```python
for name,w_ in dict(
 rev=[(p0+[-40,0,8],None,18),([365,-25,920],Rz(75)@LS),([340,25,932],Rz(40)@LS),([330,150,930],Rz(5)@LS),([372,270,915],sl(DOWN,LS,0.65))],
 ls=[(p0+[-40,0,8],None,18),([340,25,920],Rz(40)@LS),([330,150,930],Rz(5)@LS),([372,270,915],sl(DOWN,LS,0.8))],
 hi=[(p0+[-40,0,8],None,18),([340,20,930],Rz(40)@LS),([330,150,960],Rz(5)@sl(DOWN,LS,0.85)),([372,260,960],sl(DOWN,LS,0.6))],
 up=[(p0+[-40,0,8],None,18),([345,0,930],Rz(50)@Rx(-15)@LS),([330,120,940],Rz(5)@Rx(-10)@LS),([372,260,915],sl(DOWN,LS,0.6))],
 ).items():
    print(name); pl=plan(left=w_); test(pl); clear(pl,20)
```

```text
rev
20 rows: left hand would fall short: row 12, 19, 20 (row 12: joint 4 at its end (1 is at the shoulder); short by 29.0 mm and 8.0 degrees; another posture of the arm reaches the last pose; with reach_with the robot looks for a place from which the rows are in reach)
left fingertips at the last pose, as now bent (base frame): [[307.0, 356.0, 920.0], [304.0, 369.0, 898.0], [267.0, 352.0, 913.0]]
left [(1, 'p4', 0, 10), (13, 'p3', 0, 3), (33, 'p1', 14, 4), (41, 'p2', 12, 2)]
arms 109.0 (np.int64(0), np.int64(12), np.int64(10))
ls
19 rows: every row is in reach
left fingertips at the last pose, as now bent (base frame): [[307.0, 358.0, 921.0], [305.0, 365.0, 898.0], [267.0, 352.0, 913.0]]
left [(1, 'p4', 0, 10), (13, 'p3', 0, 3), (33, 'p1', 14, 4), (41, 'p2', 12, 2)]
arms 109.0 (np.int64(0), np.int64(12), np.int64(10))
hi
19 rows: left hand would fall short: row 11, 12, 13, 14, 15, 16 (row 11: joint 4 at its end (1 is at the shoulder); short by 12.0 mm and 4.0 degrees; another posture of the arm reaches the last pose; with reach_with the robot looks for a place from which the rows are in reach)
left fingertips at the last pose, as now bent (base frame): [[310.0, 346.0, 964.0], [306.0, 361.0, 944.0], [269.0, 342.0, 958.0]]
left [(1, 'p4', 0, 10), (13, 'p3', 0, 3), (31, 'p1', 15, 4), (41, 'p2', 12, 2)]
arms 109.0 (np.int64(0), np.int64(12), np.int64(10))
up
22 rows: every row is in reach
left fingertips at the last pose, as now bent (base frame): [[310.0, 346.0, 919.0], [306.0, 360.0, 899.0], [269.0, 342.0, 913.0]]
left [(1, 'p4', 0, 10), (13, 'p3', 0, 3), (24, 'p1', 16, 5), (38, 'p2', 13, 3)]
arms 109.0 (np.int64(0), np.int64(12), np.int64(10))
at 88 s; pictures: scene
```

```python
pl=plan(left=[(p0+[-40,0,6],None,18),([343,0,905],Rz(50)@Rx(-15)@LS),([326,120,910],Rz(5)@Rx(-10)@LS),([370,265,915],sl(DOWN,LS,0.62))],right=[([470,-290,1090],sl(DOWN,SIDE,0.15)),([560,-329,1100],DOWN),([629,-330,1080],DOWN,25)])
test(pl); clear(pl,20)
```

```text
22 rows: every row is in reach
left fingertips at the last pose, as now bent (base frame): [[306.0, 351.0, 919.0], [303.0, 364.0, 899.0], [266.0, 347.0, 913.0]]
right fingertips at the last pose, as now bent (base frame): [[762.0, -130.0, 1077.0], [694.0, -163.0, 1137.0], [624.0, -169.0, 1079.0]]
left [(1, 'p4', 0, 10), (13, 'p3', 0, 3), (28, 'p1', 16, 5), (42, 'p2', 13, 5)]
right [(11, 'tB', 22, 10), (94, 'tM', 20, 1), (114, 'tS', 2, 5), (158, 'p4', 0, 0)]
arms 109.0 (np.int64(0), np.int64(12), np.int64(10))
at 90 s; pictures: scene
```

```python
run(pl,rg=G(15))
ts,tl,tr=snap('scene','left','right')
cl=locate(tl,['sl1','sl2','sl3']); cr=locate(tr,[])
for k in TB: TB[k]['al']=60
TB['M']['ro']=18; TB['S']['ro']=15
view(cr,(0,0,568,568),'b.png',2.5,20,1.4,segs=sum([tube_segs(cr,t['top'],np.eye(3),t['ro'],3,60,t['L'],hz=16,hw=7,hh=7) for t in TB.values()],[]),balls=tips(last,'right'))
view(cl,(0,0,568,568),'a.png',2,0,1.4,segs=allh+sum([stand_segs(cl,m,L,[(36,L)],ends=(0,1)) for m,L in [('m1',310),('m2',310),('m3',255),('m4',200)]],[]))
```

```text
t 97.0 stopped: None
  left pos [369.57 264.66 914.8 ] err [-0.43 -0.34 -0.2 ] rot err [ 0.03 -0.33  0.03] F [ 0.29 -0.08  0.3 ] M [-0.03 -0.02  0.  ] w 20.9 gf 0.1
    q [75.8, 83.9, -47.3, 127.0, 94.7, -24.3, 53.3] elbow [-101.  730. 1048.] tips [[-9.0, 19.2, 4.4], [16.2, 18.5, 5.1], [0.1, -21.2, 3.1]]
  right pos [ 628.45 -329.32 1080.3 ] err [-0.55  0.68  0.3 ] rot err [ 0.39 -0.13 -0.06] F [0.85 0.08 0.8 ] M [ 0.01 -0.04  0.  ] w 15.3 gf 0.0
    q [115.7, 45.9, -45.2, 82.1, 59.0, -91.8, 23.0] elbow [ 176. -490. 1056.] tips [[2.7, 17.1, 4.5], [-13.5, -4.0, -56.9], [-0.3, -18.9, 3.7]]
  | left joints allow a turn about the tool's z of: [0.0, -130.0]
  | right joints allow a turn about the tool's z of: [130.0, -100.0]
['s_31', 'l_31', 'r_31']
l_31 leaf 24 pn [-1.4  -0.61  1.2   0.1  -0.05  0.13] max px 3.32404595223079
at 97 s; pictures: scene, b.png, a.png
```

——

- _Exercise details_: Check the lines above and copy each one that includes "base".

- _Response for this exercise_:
left fingertips at the last pose, as now bent (base frame): [[307.0, 356.0, 920.0], [304.0, 369.0, 898.0], [267.0, 352.0, 913.0]]
left fingertips at the last pose, as now bent (base frame): [[307.0, 358.0, 921.0], [305.0, 365.0, 898.0], [267.0, 352.0, 913.0]]
left fingertips at the last pose, as now bent (base frame): [[310.0, 346.0, 964.0], [306.0, 361.0, 944.0], [269.0, 342.0, 958.0]]
left fingertips at the last pose, as now bent (base frame): [[310.0, 346.0, 919.0], [306.0, 360.0, 899.0], [269.0, 342.0, 913.0]]
left fingertips at the last pose, as now bent (base frame): [[306.0, 351.0, 919.0], [303.0, 364.0, 899.0], [266.0, 347.0, 913.0]]
right fingertips at the last pose, as now bent (base frame): [[762.0, -130.0, 1077.0], [694.0, -163.0, 1137.0], [624.0, -169.0, 1079.0]]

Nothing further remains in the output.